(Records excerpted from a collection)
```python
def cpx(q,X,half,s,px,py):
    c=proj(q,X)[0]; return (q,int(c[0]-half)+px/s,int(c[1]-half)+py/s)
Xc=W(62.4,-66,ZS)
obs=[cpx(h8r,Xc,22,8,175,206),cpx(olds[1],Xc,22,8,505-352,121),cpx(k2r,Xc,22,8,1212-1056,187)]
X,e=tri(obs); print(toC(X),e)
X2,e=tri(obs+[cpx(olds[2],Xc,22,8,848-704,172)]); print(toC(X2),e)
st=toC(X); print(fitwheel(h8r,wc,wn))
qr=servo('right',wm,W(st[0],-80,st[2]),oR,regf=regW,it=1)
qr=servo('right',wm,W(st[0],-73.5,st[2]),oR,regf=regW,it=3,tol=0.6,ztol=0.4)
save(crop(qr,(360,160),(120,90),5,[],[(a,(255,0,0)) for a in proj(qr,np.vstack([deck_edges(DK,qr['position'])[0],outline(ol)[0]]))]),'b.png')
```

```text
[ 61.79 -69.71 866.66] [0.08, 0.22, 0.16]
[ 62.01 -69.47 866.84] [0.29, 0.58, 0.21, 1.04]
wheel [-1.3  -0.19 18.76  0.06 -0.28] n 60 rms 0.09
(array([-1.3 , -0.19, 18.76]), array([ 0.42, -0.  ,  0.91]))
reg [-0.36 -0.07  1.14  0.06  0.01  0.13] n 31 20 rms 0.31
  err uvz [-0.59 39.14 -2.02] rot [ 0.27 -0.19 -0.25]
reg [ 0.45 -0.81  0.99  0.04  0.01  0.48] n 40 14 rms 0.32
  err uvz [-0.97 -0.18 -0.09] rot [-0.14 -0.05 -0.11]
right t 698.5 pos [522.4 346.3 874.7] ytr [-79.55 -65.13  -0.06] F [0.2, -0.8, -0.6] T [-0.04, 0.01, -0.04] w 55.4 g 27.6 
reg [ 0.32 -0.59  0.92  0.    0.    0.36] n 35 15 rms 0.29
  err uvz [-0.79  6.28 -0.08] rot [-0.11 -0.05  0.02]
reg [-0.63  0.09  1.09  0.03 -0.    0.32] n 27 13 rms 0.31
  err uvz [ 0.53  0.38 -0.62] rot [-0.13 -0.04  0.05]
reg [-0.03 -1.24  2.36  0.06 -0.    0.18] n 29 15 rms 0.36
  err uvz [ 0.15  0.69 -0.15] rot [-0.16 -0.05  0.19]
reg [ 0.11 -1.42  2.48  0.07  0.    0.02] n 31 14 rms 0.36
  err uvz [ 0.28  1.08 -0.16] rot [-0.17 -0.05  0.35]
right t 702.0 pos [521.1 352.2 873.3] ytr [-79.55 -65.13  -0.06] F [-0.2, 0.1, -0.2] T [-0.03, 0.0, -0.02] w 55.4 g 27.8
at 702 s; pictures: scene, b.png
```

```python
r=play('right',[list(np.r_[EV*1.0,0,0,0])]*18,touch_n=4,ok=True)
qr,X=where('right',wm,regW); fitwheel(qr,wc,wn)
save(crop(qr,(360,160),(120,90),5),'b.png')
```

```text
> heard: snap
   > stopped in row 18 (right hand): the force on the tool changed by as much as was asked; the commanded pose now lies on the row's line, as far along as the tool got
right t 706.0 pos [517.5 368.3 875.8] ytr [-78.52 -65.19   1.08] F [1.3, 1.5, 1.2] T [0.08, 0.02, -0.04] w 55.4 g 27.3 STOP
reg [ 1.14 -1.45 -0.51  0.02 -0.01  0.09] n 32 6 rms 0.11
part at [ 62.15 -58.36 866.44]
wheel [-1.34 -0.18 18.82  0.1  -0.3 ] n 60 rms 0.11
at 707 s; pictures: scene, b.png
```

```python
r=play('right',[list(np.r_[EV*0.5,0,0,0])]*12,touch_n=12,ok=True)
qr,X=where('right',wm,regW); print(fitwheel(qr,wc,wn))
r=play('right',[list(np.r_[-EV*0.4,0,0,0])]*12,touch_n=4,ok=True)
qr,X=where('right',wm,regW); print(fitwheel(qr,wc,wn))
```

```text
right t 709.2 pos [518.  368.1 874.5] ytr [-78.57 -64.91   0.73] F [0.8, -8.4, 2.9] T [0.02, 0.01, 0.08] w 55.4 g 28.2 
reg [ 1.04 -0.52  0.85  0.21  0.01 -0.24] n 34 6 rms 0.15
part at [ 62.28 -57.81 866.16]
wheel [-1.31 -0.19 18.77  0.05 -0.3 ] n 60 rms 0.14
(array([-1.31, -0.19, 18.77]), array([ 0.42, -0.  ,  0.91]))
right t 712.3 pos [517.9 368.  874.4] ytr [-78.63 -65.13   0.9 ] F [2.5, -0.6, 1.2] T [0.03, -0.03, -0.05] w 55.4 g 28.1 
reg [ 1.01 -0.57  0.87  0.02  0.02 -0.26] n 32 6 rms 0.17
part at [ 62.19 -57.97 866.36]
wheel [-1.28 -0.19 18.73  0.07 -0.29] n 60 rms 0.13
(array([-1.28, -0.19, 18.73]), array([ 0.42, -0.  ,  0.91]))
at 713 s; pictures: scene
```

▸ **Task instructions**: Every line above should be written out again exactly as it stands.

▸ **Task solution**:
```python
def cpx(q,X,half,s,px,py):
    c=proj(q,X)[0]; return (q,int(c[0]-half)+px/s,int(c[1]-half)+py/s)
Xc=W(62.4,-66,ZS)
obs=[cpx(h8r,Xc,22,8,175,206),cpx(olds[1],Xc,22,8,505-352,121),cpx(k2r,Xc,22,8,1212-1056,187)]
X,e=tri(obs); print(toC(X),e)
X2,e=tri(obs+[cpx(olds[2],Xc,22,8,848-704,172)]); print(toC(X2),e)
st=toC(X); print(fitwheel(h8r,wc,wn))
qr=servo('right',wm,W(st[0],-80,st[2]),oR,regf=regW,it=1)
qr=servo('right',wm,W(st[0],-73.5,st[2]),oR,regf=regW,it=3,tol=0.6,ztol=0.4)
save(crop(qr,(360,160),(120,90),5,[],[(a,(255,0,0)) for a in proj(qr,np.vstack([deck_edges(DK,qr['position'])[0],outline(ol)[0]]))]),'b.png')
```

```text
[ 61.79 -69.71 866.66] [0.08, 0.22, 0.16]
[ 62.01 -69.47 866.84] [0.29, 0.58, 0.21, 1.04]
wheel [-1.3  -0.19 18.76  0.06 -0.28] n 60 rms 0.09
(array([-1.3 , -0.19, 18.76]), array([ 0.42, -0.  ,  0.91]))
reg [-0.36 -0.07  1.14  0.06  0.01  0.13] n 31 20 rms 0.31
  err uvz [-0.59 39.14 -2.02] rot [ 0.27 -0.19 -0.25]
reg [ 0.45 -0.81  0.99  0.04  0.01  0.48] n 40 14 rms 0.32
  err uvz [-0.97 -0.18 -0.09] rot [-0.14 -0.05 -0.11]
right t 698.5 pos [522.4 346.3 874.7] ytr [-79.55 -65.13  -0.06] F [0.2, -0.8, -0.6] T [-0.04, 0.01, -0.04] w 55.4 g 27.6 
reg [ 0.32 -0.59  0.92  0.    0.    0.36] n 35 15 rms 0.29
  err uvz [-0.79  6.28 -0.08] rot [-0.11 -0.05  0.02]
reg [-0.63  0.09  1.09  0.03 -0.    0.32] n 27 13 rms 0.31
  err uvz [ 0.53  0.38 -0.62] rot [-0.13 -0.04  0.05]
reg [-0.03 -1.24  2.36  0.06 -0.    0.18] n 29 15 rms 0.36
  err uvz [ 0.15  0.69 -0.15] rot [-0.16 -0.05  0.19]
reg [ 0.11 -1.42  2.48  0.07  0.    0.02] n 31 14 rms 0.36
  err uvz [ 0.28  1.08 -0.16] rot [-0.17 -0.05  0.35]
right t 702.0 pos [521.1 352.2 873.3] ytr [-79.55 -65.13  -0.06] F [-0.2, 0.1, -0.2] T [-0.03, 0.0, -0.02] w 55.4 g 27.8
at 702 s; pictures: scene, b.png
```

```python
r=play('right',[list(np.r_[EV*1.0,0,0,0])]*18,touch_n=4,ok=True)
qr,X=where('right',wm,regW); fitwheel(qr,wc,wn)
save(crop(qr,(360,160),(120,90),5),'b.png')
```

```text
> heard: snap
   > stopped in row 18 (right hand): the force on the tool changed by as much as was asked; the commanded pose now lies on the row's line, as far along as the tool got
right t 706.0 pos [517.5 368.3 875.8] ytr [-78.52 -65.19   1.08] F [1.3, 1.5, 1.2] T [0.08, 0.02, -0.04] w 55.4 g 27.3 STOP
reg [ 1.14 -1.45 -0.51  0.02 -0.01  0.09] n 32 6 rms 0.11
part at [ 62.15 -58.36 866.44]
wheel [-1.34 -0.18 18.82  0.1  -0.3 ] n 60 rms 0.11
at 707 s; pictures: scene, b.png
```

```python
r=play('right',[list(np.r_[EV*0.5,0,0,0])]*12,touch_n=12,ok=True)
qr,X=where('right',wm,regW); print(fitwheel(qr,wc,wn))
r=play('right',[list(np.r_[-EV*0.4,0,0,0])]*12,touch_n=4,ok=True)
qr,X=where('right',wm,regW); print(fitwheel(qr,wc,wn))
```

```text
right t 709.2 pos [518.  368.1 874.5] ytr [-78.57 -64.91   0.73] F [0.8, -8.4, 2.9] T [0.02, 0.01, 0.08] w 55.4 g 28.2 
reg [ 1.04 -0.52  0.85  0.21  0.01 -0.24] n 34 6 rms 0.15
part at [ 62.28 -57.81 866.16]
wheel [-1.31 -0.19 18.77  0.05 -0.3 ] n 60 rms 0.14
(array([-1.31, -0.19, 18.77]), array([ 0.42, -0.  ,  0.91]))
right t 712.3 pos [517.9 368.  874.4] ytr [-78.63 -65.13   0.9 ] F [2.5, -0.6, 1.2] T [0.03, -0.03, -0.05] w 55.4 g 28.1 
reg [ 1.01 -0.57  0.87  0.02  0.02 -0.26] n 32 6 rms 0.17
part at [ 62.19 -57.97 866.36]
wheel [-1.28 -0.19 18.73  0.07 -0.29] n 60 rms 0.13
(array([-1.28, -0.19, 18.73]), array([ 0.42, -0.  ,  0.91]))
at 713 s; pictures: scene
```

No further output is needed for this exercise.